On ne les appelle toujours pas “lobbies”, pourtant leur existence devient de moins en moins cachée. A partir de mardi 1er octobre, les “représentants d’intérêts”, ces groupes de pression ou d’influence, défendant les intérêts d’entreprises, d’ONG ou d’associations vont franchir un nouveau pas vers la reconnaissance et l’officialisation de leur statut à l’Assemblée nationale.
Issues du rapport du député Christophe Sirugue (PS, Saône-et-Loire), les nouvelles dispositions qui entrent en vigueur vont vers plus de transparence et d’encadrement et sont saluées comme “un nouveau pas dans la bonne direction” par l’organisation Transparency International France, même si cela reste “un minimum en matière de transparence de la décision publique”. De leur côté, les lobbyistes se disent satisfaits, par la voix de Pascal Tallon, président de l’Association française des conseils en lobbying qui assure que “tout le monde va découvrir qu’il n’y a rien à découvrir”.
Plus d’informations, mais toujours pas de contrôle. Un registre de renseignement existait déjà depuis 2009 mais le nouveau “registre de transparence”, mis en ligne à partir de mardi, s’inspire directement du modèle bruxellois et va encore plus loin (voir le modèle pour les cabinets de conseil). Toute personne ou organisme voulant défendre ses intérêts auprès des députés et souhaitant le faire officiellement via le registre devra désormais indiquer : le nom de ses clients, les honoraires perçus pour le seul lobbying au Parlement, les objectifs et missions à remplir ainsi que le chiffre d’affaires ou les montants dépensés en termes de lobbying. Autant d’informations qui seront rendues publiques.

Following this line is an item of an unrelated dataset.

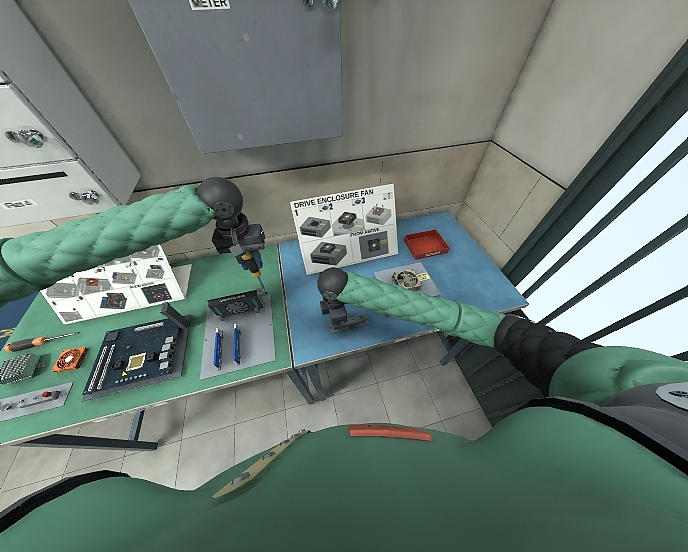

Si “l’orientation est bonne” pour Pascal Tallon, il va falloir du temps pour convaincre les clients de passer à la transparence, la plupart étant tenus par des clauses de confidentialité dans leur contrat. Les associations qui devront, pour leur part, fournir la liste de leur financements se heurteront au même problème. Beaucoup pourraient donc être tentés de ne tout simplement pas s’inscrire sur le registre et passer par des voies officieuses ; pour les autres, Christophe Sirugue espère pouvoir récolter l’ensemble des informations au 1er janvier 2014. Autre bémol, souligné par l’association Transparency : aucun contrôle ou vérification de ces informations n'est prévu.
Un accès plus restreint dans les lieux. Jusqu’alors, un lobbyiste inscrit sur le registre bénéficiait d’un badge d’accès à l’année lui permettant d’aller et venir au Palais-Bourbon. Une pratique consistant à “arpenter les couloirs à la rencontre de parlementaires, décrite comme inefficace et potentiellement source d’incidents” et qui “suscite de fortes réticences de la part des députés, qui ressentent très négativement le démarchage dont ils peuvent faire l’objet, au détour d’un couloir”, selon le rapport Sirugue.
Désormais, la salle des Quatre-Colonnes où se retrouvent députés et journalistes ainsi que la grande salle attenante des Pas-Perdus seront interdites aux représentants d’intérêts, qui devront en outre récupérer un nouveau badge d’accès pour chaque visite. “Le représentant d’intérêt ne pourrait être présent à l’Assemblée nationale que dans un but précis”, explique Christophe Sirugue. L’association Transparency aurait voulu que les choses aillent plus loin, avec la publication de la liste des réunions et des rencontres entre les députés et des représentants d’intérêts.
Des rapports plus exhaustifs. Les rapporteurs des textes de loi vont être appelés à plus de rigueur dans leurs rédactions. En 2011, une étude de Transparency International France, avec l’association Regards Citoyens, avait montré que dans 62% des cas, les rapports des textes de lois ne mentionnaient pas la liste des personnes auditionnées ou rencontrées, un chiffre anormalement élevé.Le nouveau règlement prévoira l’obligation de publier cette liste ainsi qu’une mention explicite lorsqu’aucune audition n’a été conduite.
De plus, devront être distingués les représentants d’intérêts inscrits sur le registre et ceux qui ne le sont pas. “Seraient ainsi clairement mis en avant les lobbyistes qui jouent le jeu de la transparence”, et les autres pointés du doigt, veut croire M. Sirugue.
Sa réforme, si elle est ambitieuse, repose encore beaucoup sur le bon vouloir de tous les acteurs. Malgré cela, l’Assemblée nationale reste, dans la reconnaissance du lobbying, en avance sur le Sénat, les ministères et toutes les administrations publiques.